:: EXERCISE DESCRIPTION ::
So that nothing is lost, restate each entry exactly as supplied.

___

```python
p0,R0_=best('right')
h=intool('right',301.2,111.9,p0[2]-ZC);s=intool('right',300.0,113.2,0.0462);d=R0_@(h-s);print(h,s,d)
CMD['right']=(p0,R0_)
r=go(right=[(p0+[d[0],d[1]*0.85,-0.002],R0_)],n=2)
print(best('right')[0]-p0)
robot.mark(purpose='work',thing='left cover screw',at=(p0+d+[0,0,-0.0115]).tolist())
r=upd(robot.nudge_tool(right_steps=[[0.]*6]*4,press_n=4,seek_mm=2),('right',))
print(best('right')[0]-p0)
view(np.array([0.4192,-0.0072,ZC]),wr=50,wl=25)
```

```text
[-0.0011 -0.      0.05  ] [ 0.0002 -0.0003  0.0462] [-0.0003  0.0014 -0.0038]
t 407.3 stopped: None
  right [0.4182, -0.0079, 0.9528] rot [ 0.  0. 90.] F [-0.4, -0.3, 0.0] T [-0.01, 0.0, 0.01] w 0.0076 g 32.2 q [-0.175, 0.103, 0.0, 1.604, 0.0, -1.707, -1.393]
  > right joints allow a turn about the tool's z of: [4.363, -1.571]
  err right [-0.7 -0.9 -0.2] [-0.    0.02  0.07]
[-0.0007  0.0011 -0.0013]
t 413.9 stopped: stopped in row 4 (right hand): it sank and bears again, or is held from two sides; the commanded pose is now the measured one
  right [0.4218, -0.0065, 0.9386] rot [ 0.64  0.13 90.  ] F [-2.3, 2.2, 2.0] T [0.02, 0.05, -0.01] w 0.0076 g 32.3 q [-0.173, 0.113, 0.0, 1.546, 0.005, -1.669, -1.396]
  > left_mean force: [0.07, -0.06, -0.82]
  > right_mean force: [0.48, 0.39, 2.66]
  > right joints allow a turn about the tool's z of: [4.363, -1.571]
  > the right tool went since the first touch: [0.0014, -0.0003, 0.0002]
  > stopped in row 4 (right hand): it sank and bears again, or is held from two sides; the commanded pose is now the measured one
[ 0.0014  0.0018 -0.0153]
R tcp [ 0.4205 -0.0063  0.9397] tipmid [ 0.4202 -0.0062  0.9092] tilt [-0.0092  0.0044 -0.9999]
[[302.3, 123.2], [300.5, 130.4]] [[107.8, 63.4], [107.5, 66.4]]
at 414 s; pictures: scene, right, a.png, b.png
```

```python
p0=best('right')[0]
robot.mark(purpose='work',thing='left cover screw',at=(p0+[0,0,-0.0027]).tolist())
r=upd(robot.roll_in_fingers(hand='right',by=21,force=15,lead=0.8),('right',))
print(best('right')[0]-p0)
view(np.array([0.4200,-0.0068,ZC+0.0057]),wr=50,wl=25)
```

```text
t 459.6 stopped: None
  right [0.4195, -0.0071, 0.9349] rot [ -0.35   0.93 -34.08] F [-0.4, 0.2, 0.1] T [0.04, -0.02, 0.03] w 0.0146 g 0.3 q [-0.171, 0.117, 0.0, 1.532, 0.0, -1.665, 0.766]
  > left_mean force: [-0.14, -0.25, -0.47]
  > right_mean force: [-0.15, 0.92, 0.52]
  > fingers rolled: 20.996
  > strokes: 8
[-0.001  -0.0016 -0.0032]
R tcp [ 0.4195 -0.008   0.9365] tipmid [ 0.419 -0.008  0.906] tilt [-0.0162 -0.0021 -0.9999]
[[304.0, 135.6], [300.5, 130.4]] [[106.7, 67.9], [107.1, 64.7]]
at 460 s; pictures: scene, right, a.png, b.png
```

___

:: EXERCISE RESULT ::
```python
p0,R0_=best('right')
h=intool('right',301.2,111.9,p0[2]-ZC);s=intool('right',300.0,113.2,0.0462);d=R0_@(h-s);print(h,s,d)
CMD['right']=(p0,R0_)
r=go(right=[(p0+[d[0],d[1]*0.85,-0.002],R0_)],n=2)
print(best('right')[0]-p0)
robot.mark(purpose='work',thing='left cover screw',at=(p0+d+[0,0,-0.0115]).tolist())
r=upd(robot.nudge_tool(right_steps=[[0.]*6]*4,press_n=4,seek_mm=2),('right',))
print(best('right')[0]-p0)
view(np.array([0.4192,-0.0072,ZC]),wr=50,wl=25)
```

```text
[-0.0011 -0.      0.05  ] [ 0.0002 -0.0003  0.0462] [-0.0003  0.0014 -0.0038]
t 407.3 stopped: None
  right [0.4182, -0.0079, 0.9528] rot [ 0.  0. 90.] F [-0.4, -0.3, 0.0] T [-0.01, 0.0, 0.01] w 0.0076 g 32.2 q [-0.175, 0.103, 0.0, 1.604, 0.0, -1.707, -1.393]
  > right joints allow a turn about the tool's z of: [4.363, -1.571]
  err right [-0.7 -0.9 -0.2] [-0.    0.02  0.07]
[-0.0007  0.0011 -0.0013]
t 413.9 stopped: stopped in row 4 (right hand): it sank and bears again, or is held from two sides; the commanded pose is now the measured one
  right [0.4218, -0.0065, 0.9386] rot [ 0.64  0.13 90.  ] F [-2.3, 2.2, 2.0] T [0.02, 0.05, -0.01] w 0.0076 g 32.3 q [-0.173, 0.113, 0.0, 1.546, 0.005, -1.669, -1.396]
  > left_mean force: [0.07, -0.06, -0.82]
  > right_mean force: [0.48, 0.39, 2.66]
  > right joints allow a turn about the tool's z of: [4.363, -1.571]
  > the right tool went since the first touch: [0.0014, -0.0003, 0.0002]
  > stopped in row 4 (right hand): it sank and bears again, or is held from two sides; the commanded pose is now the measured one
[ 0.0014  0.0018 -0.0153]
R tcp [ 0.4205 -0.0063  0.9397] tipmid [ 0.4202 -0.0062  0.9092] tilt [-0.0092  0.0044 -0.9999]
[[302.3, 123.2], [300.5, 130.4]] [[107.8, 63.4], [107.5, 66.4]]
at 414 s; pictures: scene, right, a.png, b.png
```

```python
p0=best('right')[0]
robot.mark(purpose='work',thing='left cover screw',at=(p0+[0,0,-0.0027]).tolist())
r=upd(robot.roll_in_fingers(hand='right',by=21,force=15,lead=0.8),('right',))
print(best('right')[0]-p0)
view(np.array([0.4200,-0.0068,ZC+0.0057]),wr=50,wl=25)
```

```text
t 459.6 stopped: None
  right [0.4195, -0.0071, 0.9349] rot [ -0.35   0.93 -34.08] F [-0.4, 0.2, 0.1] T [0.04, -0.02, 0.03] w 0.0146 g 0.3 q [-0.171, 0.117, 0.0, 1.532, 0.0, -1.665, 0.766]
  > left_mean force: [-0.14, -0.25, -0.47]
  > right_mean force: [-0.15, 0.92, 0.52]
  > fingers rolled: 20.996
  > strokes: 8
[-0.001  -0.0016 -0.0032]
R tcp [ 0.4195 -0.008   0.9365] tipmid [ 0.419 -0.008  0.906] tilt [-0.0162 -0.0021 -0.9999]
[[304.0, 135.6], [300.5, 130.4]] [[106.7, 67.9], [107.1, 64.7]]
at 460 s; pictures: scene, right, a.png, b.png
```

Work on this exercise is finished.